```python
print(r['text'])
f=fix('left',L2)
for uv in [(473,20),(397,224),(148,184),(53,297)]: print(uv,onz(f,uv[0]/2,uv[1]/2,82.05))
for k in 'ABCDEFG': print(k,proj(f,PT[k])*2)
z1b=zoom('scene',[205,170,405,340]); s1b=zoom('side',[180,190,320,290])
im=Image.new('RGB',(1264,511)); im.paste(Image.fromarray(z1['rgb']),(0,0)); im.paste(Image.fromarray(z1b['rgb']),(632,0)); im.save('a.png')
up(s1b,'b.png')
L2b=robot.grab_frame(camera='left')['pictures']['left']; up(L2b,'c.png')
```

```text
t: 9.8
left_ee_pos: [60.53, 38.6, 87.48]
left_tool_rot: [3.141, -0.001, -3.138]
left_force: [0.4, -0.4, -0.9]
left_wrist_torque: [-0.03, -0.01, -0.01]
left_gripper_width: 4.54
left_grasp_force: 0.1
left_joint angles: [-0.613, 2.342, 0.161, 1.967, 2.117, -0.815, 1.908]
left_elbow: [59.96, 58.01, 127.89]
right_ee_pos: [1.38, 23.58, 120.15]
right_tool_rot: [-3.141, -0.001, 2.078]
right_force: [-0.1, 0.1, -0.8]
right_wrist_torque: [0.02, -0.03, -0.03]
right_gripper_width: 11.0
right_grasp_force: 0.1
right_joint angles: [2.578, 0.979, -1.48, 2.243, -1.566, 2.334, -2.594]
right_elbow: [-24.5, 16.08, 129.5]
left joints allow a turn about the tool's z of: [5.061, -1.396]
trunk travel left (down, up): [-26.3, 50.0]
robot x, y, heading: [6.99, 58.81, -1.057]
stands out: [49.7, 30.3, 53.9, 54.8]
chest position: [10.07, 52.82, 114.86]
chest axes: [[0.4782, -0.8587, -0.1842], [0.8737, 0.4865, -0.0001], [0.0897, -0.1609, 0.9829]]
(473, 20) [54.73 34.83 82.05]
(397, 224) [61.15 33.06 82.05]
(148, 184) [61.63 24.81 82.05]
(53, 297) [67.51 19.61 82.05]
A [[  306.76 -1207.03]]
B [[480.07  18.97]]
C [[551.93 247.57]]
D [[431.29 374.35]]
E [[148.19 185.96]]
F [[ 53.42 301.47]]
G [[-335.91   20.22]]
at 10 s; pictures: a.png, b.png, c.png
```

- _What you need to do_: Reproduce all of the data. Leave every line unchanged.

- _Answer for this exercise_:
```python
print(r['text'])
f=fix('left',L2)
for uv in [(473,20),(397,224),(148,184),(53,297)]: print(uv,onz(f,uv[0]/2,uv[1]/2,82.05))
for k in 'ABCDEFG': print(k,proj(f,PT[k])*2)
z1b=zoom('scene',[205,170,405,340]); s1b=zoom('side',[180,190,320,290])
im=Image.new('RGB',(1264,511)); im.paste(Image.fromarray(z1['rgb']),(0,0)); im.paste(Image.fromarray(z1b['rgb']),(632,0)); im.save('a.png')
up(s1b,'b.png')
L2b=robot.grab_frame(camera='left')['pictures']['left']; up(L2b,'c.png')
```

```text
t: 9.8
left_ee_pos: [60.53, 38.6, 87.48]
left_tool_rot: [3.141, -0.001, -3.138]
left_force: [0.4, -0.4, -0.9]
left_wrist_torque: [-0.03, -0.01, -0.01]
left_gripper_width: 4.54
left_grasp_force: 0.1
left_joint angles: [-0.613, 2.342, 0.161, 1.967, 2.117, -0.815, 1.908]
left_elbow: [59.96, 58.01, 127.89]
right_ee_pos: [1.38, 23.58, 120.15]
right_tool_rot: [-3.141, -0.001, 2.078]
right_force: [-0.1, 0.1, -0.8]
right_wrist_torque: [0.02, -0.03, -0.03]
right_gripper_width: 11.0
right_grasp_force: 0.1
right_joint angles: [2.578, 0.979, -1.48, 2.243, -1.566, 2.334, -2.594]
right_elbow: [-24.5, 16.08, 129.5]
left joints allow a turn about the tool's z of: [5.061, -1.396]
trunk travel left (down, up): [-26.3, 50.0]
robot x, y, heading: [6.99, 58.81, -1.057]
stands out: [49.7, 30.3, 53.9, 54.8]
chest position: [10.07, 52.82, 114.86]
chest axes: [[0.4782, -0.8587, -0.1842], [0.8737, 0.4865, -0.0001], [0.0897, -0.1609, 0.9829]]
(473, 20) [54.73 34.83 82.05]
(397, 224) [61.15 33.06 82.05]
(148, 184) [61.63 24.81 82.05]
(53, 297) [67.51 19.61 82.05]
A [[  306.76 -1207.03]]
B [[480.07  18.97]]
C [[551.93 247.57]]
D [[431.29 374.35]]
E [[148.19 185.96]]
F [[ 53.42 301.47]]
G [[-335.91   20.22]]
at 10 s; pictures: a.png, b.png, c.png
```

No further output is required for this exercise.